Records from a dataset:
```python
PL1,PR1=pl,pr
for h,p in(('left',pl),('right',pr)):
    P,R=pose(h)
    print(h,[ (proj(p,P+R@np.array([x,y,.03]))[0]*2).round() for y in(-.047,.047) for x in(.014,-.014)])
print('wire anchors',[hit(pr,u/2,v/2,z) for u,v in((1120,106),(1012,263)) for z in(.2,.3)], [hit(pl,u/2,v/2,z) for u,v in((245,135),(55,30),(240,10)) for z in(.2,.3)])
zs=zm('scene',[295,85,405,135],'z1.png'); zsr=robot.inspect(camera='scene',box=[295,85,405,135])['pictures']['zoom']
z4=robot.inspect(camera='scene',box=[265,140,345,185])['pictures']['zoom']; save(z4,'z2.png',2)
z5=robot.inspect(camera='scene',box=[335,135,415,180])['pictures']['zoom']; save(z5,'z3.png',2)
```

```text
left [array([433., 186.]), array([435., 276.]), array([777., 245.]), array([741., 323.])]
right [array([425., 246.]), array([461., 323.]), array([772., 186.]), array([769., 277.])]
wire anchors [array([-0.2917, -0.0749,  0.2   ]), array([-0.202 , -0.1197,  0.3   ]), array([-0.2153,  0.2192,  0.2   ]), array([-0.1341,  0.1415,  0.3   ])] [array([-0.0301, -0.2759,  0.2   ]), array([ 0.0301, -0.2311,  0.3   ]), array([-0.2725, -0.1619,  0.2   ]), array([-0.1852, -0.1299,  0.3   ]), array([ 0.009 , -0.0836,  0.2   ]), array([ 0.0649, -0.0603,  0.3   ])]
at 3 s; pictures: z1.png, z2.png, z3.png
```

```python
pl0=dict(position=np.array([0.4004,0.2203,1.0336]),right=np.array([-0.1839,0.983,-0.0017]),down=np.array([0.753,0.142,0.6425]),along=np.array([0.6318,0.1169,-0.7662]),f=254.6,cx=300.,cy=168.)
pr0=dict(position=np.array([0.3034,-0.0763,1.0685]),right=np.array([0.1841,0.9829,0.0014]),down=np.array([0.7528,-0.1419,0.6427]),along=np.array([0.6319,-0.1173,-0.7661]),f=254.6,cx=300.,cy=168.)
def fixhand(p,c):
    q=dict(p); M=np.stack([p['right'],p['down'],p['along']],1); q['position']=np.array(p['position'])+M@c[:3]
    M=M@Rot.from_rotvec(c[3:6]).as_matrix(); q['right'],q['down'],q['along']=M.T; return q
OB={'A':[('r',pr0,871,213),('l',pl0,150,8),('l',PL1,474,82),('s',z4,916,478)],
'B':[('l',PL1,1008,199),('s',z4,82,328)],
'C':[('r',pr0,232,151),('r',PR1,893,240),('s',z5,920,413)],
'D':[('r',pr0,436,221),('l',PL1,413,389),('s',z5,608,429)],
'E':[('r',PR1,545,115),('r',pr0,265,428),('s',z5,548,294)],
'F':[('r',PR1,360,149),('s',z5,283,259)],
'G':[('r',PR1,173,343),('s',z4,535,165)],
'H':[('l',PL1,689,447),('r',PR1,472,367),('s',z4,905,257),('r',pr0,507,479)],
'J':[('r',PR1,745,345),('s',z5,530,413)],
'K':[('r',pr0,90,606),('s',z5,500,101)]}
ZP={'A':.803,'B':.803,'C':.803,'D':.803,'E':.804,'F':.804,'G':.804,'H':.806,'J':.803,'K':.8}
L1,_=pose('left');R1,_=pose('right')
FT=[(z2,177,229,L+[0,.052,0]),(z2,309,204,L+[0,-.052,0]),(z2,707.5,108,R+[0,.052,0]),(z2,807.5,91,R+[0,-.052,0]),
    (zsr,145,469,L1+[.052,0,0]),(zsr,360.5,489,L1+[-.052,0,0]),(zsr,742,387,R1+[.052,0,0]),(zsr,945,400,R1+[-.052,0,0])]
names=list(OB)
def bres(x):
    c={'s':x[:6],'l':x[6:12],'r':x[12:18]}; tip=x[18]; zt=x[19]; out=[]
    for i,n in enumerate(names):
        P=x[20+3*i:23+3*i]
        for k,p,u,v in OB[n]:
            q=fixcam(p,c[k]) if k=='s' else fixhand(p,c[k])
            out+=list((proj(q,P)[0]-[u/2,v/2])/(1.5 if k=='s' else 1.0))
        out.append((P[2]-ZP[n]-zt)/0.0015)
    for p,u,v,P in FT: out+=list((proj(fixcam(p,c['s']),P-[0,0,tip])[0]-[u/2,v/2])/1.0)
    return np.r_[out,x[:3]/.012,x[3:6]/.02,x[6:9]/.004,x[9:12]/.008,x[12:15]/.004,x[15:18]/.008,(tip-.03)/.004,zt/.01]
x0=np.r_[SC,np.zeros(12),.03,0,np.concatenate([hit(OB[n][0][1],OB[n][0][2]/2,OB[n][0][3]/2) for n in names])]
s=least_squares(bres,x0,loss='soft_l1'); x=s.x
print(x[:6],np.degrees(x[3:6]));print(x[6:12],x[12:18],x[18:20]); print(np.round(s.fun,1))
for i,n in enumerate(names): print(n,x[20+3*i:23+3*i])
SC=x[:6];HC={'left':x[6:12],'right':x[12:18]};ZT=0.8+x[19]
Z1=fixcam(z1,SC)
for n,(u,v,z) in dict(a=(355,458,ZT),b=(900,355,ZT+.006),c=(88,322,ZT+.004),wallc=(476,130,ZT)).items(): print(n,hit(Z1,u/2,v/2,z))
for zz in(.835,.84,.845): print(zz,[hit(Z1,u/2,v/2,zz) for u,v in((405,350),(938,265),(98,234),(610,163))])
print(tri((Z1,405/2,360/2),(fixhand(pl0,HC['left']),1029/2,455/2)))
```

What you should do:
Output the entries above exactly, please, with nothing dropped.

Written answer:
```python
PL1,PR1=pl,pr
for h,p in(('left',pl),('right',pr)):
    P,R=pose(h)
    print(h,[ (proj(p,P+R@np.array([x,y,.03]))[0]*2).round() for y in(-.047,.047) for x in(.014,-.014)])
print('wire anchors',[hit(pr,u/2,v/2,z) for u,v in((1120,106),(1012,263)) for z in(.2,.3)], [hit(pl,u/2,v/2,z) for u,v in((245,135),(55,30),(240,10)) for z in(.2,.3)])
zs=zm('scene',[295,85,405,135],'z1.png'); zsr=robot.inspect(camera='scene',box=[295,85,405,135])['pictures']['zoom']
z4=robot.inspect(camera='scene',box=[265,140,345,185])['pictures']['zoom']; save(z4,'z2.png',2)
z5=robot.inspect(camera='scene',box=[335,135,415,180])['pictures']['zoom']; save(z5,'z3.png',2)
```

```text
left [array([433., 186.]), array([435., 276.]), array([777., 245.]), array([741., 323.])]
right [array([425., 246.]), array([461., 323.]), array([772., 186.]), array([769., 277.])]
wire anchors [array([-0.2917, -0.0749,  0.2   ]), array([-0.202 , -0.1197,  0.3   ]), array([-0.2153,  0.2192,  0.2   ]), array([-0.1341,  0.1415,  0.3   ])] [array([-0.0301, -0.2759,  0.2   ]), array([ 0.0301, -0.2311,  0.3   ]), array([-0.2725, -0.1619,  0.2   ]), array([-0.1852, -0.1299,  0.3   ]), array([ 0.009 , -0.0836,  0.2   ]), array([ 0.0649, -0.0603,  0.3   ])]
at 3 s; pictures: z1.png, z2.png, z3.png
```

```python
pl0=dict(position=np.array([0.4004,0.2203,1.0336]),right=np.array([-0.1839,0.983,-0.0017]),down=np.array([0.753,0.142,0.6425]),along=np.array([0.6318,0.1169,-0.7662]),f=254.6,cx=300.,cy=168.)
pr0=dict(position=np.array([0.3034,-0.0763,1.0685]),right=np.array([0.1841,0.9829,0.0014]),down=np.array([0.7528,-0.1419,0.6427]),along=np.array([0.6319,-0.1173,-0.7661]),f=254.6,cx=300.,cy=168.)
def fixhand(p,c):
    q=dict(p); M=np.stack([p['right'],p['down'],p['along']],1); q['position']=np.array(p['position'])+M@c[:3]
    M=M@Rot.from_rotvec(c[3:6]).as_matrix(); q['right'],q['down'],q['along']=M.T; return q
OB={'A':[('r',pr0,871,213),('l',pl0,150,8),('l',PL1,474,82),('s',z4,916,478)],
'B':[('l',PL1,1008,199),('s',z4,82,328)],
'C':[('r',pr0,232,151),('r',PR1,893,240),('s',z5,920,413)],
'D':[('r',pr0,436,221),('l',PL1,413,389),('s',z5,608,429)],
'E':[('r',PR1,545,115),('r',pr0,265,428),('s',z5,548,294)],
'F':[('r',PR1,360,149),('s',z5,283,259)],
'G':[('r',PR1,173,343),('s',z4,535,165)],
'H':[('l',PL1,689,447),('r',PR1,472,367),('s',z4,905,257),('r',pr0,507,479)],
'J':[('r',PR1,745,345),('s',z5,530,413)],
'K':[('r',pr0,90,606),('s',z5,500,101)]}
ZP={'A':.803,'B':.803,'C':.803,'D':.803,'E':.804,'F':.804,'G':.804,'H':.806,'J':.803,'K':.8}
L1,_=pose('left');R1,_=pose('right')
FT=[(z2,177,229,L+[0,.052,0]),(z2,309,204,L+[0,-.052,0]),(z2,707.5,108,R+[0,.052,0]),(z2,807.5,91,R+[0,-.052,0]),
    (zsr,145,469,L1+[.052,0,0]),(zsr,360.5,489,L1+[-.052,0,0]),(zsr,742,387,R1+[.052,0,0]),(zsr,945,400,R1+[-.052,0,0])]
names=list(OB)
def bres(x):
    c={'s':x[:6],'l':x[6:12],'r':x[12:18]}; tip=x[18]; zt=x[19]; out=[]
    for i,n in enumerate(names):
        P=x[20+3*i:23+3*i]
        for k,p,u,v in OB[n]:
            q=fixcam(p,c[k]) if k=='s' else fixhand(p,c[k])
            out+=list((proj(q,P)[0]-[u/2,v/2])/(1.5 if k=='s' else 1.0))
        out.append((P[2]-ZP[n]-zt)/0.0015)
    for p,u,v,P in FT: out+=list((proj(fixcam(p,c['s']),P-[0,0,tip])[0]-[u/2,v/2])/1.0)
    return np.r_[out,x[:3]/.012,x[3:6]/.02,x[6:9]/.004,x[9:12]/.008,x[12:15]/.004,x[15:18]/.008,(tip-.03)/.004,zt/.01]
x0=np.r_[SC,np.zeros(12),.03,0,np.concatenate([hit(OB[n][0][1],OB[n][0][2]/2,OB[n][0][3]/2) for n in names])]
s=least_squares(bres,x0,loss='soft_l1'); x=s.x
print(x[:6],np.degrees(x[3:6]));print(x[6:12],x[12:18],x[18:20]); print(np.round(s.fun,1))
for i,n in enumerate(names): print(n,x[20+3*i:23+3*i])
SC=x[:6];HC={'left':x[6:12],'right':x[12:18]};ZT=0.8+x[19]
Z1=fixcam(z1,SC)
for n,(u,v,z) in dict(a=(355,458,ZT),b=(900,355,ZT+.006),c=(88,322,ZT+.004),wallc=(476,130,ZT)).items(): print(n,hit(Z1,u/2,v/2,z))
for zz in(.835,.84,.845): print(zz,[hit(Z1,u/2,v/2,zz) for u,v in((405,350),(938,265),(98,234),(610,163))])
print(tri((Z1,405/2,360/2),(fixhand(pl0,HC['left']),1029/2,455/2)))
```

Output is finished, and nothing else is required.